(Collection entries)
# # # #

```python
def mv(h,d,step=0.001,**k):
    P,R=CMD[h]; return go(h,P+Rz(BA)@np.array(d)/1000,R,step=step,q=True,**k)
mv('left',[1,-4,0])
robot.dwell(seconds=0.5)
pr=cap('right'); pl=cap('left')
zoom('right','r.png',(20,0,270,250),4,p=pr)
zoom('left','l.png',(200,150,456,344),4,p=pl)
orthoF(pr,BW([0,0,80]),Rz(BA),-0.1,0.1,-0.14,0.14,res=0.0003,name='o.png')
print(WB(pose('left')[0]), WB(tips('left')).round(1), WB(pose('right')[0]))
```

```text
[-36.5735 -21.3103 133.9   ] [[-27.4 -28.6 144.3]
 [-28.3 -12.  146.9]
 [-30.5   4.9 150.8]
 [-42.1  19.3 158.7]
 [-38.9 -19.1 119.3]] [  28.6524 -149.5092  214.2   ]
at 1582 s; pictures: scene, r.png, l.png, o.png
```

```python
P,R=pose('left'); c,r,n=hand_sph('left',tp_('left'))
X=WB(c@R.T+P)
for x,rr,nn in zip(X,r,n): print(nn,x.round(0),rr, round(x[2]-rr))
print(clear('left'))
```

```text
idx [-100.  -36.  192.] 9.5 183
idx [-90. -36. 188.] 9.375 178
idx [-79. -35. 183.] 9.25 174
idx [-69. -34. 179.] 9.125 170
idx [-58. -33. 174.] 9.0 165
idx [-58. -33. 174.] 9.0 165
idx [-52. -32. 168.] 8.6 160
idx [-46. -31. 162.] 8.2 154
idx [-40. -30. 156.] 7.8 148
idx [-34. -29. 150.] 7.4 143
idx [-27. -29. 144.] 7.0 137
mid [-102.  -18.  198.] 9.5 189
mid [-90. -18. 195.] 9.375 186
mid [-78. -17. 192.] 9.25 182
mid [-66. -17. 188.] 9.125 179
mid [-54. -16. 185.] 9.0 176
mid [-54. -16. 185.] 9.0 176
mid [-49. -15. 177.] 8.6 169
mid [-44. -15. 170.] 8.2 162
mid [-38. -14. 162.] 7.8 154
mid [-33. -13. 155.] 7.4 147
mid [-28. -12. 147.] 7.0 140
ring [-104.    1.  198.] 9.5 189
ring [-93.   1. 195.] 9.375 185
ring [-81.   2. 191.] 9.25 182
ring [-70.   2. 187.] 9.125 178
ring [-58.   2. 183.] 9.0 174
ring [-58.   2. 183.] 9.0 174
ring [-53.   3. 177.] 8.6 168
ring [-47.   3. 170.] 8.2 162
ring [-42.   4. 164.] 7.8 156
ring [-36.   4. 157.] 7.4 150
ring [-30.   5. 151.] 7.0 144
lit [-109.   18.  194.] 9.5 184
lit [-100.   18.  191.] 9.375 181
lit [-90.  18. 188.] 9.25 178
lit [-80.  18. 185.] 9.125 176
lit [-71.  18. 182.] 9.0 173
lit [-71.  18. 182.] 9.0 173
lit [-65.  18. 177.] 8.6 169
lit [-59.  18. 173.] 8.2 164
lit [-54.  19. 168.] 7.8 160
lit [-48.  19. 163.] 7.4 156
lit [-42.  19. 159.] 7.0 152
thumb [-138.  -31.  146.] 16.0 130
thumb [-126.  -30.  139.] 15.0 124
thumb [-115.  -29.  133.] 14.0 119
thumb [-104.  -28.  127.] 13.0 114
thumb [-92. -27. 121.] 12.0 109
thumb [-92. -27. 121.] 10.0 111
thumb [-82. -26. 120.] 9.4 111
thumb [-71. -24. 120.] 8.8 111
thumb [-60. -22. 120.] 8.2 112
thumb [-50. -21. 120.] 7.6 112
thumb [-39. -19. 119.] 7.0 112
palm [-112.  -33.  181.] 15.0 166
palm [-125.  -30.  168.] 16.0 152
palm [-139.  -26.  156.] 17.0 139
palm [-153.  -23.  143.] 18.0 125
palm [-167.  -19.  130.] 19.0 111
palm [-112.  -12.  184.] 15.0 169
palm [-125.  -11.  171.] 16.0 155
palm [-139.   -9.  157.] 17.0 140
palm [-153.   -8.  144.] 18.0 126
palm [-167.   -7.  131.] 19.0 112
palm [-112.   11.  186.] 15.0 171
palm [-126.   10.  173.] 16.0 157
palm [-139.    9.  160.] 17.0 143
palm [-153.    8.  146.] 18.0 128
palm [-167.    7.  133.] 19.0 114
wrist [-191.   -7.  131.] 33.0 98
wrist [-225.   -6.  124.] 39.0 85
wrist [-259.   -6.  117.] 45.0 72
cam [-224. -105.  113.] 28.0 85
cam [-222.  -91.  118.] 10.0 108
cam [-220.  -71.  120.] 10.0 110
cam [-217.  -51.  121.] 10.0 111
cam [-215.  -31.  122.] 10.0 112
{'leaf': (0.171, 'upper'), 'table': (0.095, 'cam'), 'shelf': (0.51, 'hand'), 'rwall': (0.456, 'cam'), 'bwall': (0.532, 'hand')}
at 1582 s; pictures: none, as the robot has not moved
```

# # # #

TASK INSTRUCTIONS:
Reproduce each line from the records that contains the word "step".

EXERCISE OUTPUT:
def mv(h,d,step=0.001,**k):
    P,R=CMD[h]; return go(h,P+Rz(BA)@np.array(d)/1000,R,step=step,q=True,**k)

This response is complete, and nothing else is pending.